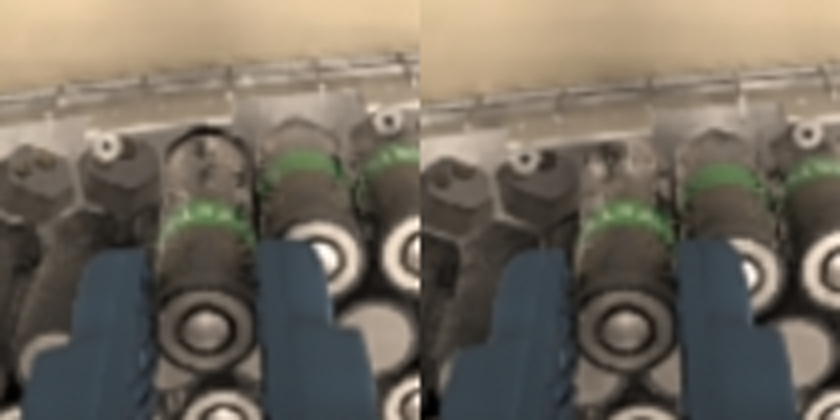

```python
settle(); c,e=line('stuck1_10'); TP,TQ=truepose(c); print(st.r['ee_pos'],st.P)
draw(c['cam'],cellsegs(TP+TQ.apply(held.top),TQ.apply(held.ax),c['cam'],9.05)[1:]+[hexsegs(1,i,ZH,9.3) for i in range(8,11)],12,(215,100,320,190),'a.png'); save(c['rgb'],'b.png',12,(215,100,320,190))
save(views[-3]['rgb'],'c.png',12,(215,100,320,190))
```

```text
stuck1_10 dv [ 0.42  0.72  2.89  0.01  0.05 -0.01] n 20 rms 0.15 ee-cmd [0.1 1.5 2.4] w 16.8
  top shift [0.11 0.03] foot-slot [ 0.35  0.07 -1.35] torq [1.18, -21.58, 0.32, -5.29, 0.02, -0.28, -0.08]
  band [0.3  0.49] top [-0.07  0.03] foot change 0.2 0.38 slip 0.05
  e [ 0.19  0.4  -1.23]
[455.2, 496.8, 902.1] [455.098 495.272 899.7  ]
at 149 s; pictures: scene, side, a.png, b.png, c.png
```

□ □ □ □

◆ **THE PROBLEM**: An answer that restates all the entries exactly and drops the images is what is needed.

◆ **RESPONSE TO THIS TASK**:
```python
settle(); c,e=line('stuck1_10'); TP,TQ=truepose(c); print(st.r['ee_pos'],st.P)
draw(c['cam'],cellsegs(TP+TQ.apply(held.top),TQ.apply(held.ax),c['cam'],9.05)[1:]+[hexsegs(1,i,ZH,9.3) for i in range(8,11)],12,(215,100,320,190),'a.png'); save(c['rgb'],'b.png',12,(215,100,320,190))
save(views[-3]['rgb'],'c.png',12,(215,100,320,190))
```

```text
stuck1_10 dv [ 0.42  0.72  2.89  0.01  0.05 -0.01] n 20 rms 0.15 ee-cmd [0.1 1.5 2.4] w 16.8
  top shift [0.11 0.03] foot-slot [ 0.35  0.07 -1.35] torq [1.18, -21.58, 0.32, -5.29, 0.02, -0.28, -0.08]
  band [0.3  0.49] top [-0.07  0.03] foot change 0.2 0.38 slip 0.05
  e [ 0.19  0.4  -1.23]
[455.2, 496.8, 902.1] [455.098 495.272 899.7  ]
at 149 s; pictures: scene, side, a.png, b.png, c.png
```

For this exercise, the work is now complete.